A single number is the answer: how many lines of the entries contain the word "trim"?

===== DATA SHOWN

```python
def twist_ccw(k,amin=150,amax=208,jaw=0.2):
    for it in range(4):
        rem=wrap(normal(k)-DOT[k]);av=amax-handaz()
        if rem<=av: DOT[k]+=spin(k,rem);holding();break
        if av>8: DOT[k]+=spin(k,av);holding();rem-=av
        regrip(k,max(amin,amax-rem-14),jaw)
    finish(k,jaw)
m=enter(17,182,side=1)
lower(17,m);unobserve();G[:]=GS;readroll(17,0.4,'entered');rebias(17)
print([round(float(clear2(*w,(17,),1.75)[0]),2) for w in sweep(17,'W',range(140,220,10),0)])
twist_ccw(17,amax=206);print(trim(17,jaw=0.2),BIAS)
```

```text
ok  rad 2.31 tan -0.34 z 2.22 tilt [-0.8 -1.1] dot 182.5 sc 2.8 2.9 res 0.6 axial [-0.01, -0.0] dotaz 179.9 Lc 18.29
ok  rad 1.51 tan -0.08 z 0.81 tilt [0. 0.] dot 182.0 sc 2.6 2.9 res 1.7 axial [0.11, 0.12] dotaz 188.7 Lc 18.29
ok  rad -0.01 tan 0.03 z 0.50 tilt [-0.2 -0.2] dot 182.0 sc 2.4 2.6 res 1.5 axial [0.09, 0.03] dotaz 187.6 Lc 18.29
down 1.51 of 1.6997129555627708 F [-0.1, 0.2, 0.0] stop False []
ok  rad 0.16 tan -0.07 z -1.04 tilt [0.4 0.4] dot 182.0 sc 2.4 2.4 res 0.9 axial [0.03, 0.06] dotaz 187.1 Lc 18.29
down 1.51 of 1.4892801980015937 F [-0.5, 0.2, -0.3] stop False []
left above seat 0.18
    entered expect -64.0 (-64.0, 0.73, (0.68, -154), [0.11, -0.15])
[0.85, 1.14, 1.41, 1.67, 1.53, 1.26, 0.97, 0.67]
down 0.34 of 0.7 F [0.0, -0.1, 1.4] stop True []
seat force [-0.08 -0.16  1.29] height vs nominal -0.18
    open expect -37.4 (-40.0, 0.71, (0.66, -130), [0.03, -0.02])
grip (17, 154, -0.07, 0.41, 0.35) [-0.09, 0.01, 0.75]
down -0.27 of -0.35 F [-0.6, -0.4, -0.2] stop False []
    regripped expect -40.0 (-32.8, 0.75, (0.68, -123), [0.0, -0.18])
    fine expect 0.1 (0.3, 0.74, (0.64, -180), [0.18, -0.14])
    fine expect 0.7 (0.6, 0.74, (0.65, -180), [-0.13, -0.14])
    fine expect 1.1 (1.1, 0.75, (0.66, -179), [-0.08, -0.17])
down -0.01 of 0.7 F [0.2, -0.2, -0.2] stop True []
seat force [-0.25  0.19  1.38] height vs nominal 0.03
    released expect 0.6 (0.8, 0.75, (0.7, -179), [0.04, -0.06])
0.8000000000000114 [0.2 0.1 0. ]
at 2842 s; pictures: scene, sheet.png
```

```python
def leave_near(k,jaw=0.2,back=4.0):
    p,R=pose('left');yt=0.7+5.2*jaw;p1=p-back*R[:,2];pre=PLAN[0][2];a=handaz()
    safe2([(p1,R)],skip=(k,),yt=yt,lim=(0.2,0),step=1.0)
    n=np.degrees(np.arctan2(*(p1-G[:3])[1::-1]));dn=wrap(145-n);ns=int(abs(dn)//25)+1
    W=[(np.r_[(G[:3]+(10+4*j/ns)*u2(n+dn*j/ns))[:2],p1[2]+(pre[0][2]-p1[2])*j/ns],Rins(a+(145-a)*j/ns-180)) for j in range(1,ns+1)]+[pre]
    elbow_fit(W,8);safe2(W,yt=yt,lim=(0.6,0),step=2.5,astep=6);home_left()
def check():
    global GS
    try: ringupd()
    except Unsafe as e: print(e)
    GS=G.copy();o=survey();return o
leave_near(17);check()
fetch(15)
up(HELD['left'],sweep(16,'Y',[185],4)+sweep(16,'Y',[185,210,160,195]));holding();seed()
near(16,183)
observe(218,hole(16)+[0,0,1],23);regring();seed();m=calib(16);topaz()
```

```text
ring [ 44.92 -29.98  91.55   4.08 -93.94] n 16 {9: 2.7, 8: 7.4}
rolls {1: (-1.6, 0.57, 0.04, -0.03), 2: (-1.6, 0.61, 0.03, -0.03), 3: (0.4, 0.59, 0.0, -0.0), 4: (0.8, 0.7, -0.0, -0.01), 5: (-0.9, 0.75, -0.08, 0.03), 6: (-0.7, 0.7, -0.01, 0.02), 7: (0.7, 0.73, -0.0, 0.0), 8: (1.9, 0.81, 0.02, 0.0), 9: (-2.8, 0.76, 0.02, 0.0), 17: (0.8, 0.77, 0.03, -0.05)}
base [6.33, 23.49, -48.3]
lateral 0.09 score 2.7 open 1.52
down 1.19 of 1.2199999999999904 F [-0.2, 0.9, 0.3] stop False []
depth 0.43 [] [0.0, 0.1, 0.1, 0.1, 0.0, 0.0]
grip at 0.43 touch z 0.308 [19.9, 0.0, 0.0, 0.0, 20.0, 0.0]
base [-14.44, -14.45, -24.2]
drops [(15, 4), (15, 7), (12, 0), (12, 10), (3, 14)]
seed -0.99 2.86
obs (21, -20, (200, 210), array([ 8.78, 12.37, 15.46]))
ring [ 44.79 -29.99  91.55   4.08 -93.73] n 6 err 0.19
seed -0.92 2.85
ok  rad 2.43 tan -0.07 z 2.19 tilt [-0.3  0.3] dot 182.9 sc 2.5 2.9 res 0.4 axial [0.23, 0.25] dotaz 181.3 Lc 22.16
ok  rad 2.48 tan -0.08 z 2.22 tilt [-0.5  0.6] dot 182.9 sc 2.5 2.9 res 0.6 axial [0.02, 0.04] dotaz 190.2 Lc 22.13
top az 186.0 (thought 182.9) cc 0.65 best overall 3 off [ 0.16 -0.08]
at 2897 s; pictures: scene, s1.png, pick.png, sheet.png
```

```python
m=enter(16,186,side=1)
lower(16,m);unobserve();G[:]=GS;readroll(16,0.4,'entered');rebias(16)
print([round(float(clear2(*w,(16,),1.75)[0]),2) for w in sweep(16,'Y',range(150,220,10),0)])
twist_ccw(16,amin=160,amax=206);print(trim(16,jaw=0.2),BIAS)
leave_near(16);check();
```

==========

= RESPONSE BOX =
2